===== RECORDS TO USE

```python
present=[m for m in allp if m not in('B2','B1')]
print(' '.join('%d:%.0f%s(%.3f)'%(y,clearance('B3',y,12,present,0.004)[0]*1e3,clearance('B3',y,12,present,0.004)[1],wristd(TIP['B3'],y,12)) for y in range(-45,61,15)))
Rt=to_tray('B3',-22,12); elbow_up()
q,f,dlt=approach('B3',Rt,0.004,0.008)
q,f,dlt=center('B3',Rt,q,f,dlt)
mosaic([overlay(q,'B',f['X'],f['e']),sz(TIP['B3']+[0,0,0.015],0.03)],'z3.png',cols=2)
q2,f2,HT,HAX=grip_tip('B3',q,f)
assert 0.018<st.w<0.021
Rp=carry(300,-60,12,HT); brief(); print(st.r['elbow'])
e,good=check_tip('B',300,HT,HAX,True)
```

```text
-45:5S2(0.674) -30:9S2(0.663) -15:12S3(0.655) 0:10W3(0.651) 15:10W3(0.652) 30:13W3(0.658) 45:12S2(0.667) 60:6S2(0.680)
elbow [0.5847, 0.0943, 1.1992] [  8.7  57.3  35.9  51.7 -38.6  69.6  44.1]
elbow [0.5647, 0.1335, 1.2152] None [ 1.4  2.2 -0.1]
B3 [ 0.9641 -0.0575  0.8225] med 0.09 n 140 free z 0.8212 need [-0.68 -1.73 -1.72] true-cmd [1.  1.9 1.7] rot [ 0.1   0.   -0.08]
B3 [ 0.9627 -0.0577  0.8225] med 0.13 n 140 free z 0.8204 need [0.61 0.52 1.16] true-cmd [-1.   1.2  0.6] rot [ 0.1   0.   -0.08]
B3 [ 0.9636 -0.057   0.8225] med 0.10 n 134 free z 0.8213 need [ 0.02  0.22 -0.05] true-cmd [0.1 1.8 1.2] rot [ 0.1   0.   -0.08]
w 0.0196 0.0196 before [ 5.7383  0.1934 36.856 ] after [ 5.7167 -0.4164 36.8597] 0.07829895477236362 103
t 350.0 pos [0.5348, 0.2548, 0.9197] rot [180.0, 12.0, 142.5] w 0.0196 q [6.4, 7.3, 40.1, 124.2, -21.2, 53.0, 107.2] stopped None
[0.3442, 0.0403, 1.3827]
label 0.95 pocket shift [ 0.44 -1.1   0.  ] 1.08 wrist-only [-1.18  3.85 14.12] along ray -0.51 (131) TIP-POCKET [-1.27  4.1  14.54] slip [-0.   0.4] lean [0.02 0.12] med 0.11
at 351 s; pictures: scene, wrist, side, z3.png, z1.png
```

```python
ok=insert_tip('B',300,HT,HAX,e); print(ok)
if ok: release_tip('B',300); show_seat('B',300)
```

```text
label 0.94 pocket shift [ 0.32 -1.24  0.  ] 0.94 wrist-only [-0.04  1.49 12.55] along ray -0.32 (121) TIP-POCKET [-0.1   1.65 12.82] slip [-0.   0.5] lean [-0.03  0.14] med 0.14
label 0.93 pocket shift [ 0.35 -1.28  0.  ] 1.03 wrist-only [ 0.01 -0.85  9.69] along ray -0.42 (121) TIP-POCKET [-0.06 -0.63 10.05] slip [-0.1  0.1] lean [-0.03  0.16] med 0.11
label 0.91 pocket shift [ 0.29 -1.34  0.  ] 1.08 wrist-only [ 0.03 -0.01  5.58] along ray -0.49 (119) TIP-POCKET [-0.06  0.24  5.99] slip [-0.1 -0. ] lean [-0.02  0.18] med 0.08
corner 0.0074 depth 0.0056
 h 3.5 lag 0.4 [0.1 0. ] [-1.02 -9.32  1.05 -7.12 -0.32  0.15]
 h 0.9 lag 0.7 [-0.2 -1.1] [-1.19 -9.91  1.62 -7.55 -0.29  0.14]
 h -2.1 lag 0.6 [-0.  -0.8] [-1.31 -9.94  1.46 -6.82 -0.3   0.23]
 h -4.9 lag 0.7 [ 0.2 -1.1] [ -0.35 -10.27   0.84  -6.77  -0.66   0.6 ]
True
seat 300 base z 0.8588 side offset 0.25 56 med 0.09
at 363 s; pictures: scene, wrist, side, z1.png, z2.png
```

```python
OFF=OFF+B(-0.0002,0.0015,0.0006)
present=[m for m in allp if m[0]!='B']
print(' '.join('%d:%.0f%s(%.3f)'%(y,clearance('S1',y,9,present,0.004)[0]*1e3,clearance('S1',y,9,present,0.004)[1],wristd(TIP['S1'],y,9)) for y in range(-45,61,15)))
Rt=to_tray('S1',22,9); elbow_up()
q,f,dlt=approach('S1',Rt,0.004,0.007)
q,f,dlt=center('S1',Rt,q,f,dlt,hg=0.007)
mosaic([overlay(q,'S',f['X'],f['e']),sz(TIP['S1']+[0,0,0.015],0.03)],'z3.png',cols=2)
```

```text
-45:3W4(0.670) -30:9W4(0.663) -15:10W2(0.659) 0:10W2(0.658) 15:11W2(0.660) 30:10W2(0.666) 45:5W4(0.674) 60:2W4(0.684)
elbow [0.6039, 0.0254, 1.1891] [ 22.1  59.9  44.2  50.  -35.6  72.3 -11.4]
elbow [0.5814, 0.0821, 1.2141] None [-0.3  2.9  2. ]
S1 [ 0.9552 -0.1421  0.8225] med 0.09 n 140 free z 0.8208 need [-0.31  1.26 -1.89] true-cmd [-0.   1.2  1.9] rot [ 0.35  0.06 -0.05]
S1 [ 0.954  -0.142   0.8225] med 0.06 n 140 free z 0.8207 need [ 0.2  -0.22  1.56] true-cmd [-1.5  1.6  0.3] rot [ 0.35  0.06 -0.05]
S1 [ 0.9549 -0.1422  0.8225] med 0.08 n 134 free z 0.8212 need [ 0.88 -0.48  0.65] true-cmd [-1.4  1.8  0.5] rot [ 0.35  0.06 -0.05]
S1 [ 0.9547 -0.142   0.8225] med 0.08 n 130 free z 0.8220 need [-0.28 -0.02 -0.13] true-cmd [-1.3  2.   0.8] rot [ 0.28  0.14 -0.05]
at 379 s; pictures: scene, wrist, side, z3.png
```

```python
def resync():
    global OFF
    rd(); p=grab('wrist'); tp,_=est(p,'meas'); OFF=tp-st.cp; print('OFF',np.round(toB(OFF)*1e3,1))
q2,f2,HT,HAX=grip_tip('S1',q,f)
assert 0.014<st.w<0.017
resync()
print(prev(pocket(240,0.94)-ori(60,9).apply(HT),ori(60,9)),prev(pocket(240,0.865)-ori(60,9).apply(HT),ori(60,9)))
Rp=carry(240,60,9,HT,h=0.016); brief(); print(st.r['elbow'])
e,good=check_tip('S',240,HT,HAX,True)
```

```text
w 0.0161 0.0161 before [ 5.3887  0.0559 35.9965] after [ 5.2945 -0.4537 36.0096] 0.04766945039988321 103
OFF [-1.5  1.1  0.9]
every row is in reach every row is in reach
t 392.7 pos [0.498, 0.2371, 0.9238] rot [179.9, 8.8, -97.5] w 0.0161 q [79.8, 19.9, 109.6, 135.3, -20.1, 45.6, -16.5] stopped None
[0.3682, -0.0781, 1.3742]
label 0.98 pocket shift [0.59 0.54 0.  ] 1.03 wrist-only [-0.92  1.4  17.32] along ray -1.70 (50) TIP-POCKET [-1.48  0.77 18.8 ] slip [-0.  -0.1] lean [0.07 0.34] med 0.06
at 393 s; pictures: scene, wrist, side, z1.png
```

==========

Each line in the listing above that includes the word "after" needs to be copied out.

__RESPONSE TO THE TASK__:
w 0.0196 0.0196 before [ 5.7383  0.1934 36.856 ] after [ 5.7167 -0.4164 36.8597] 0.07829895477236362 103
w 0.0161 0.0161 before [ 5.3887  0.0559 35.9965] after [ 5.2945 -0.4537 36.0096] 0.04766945039988321 103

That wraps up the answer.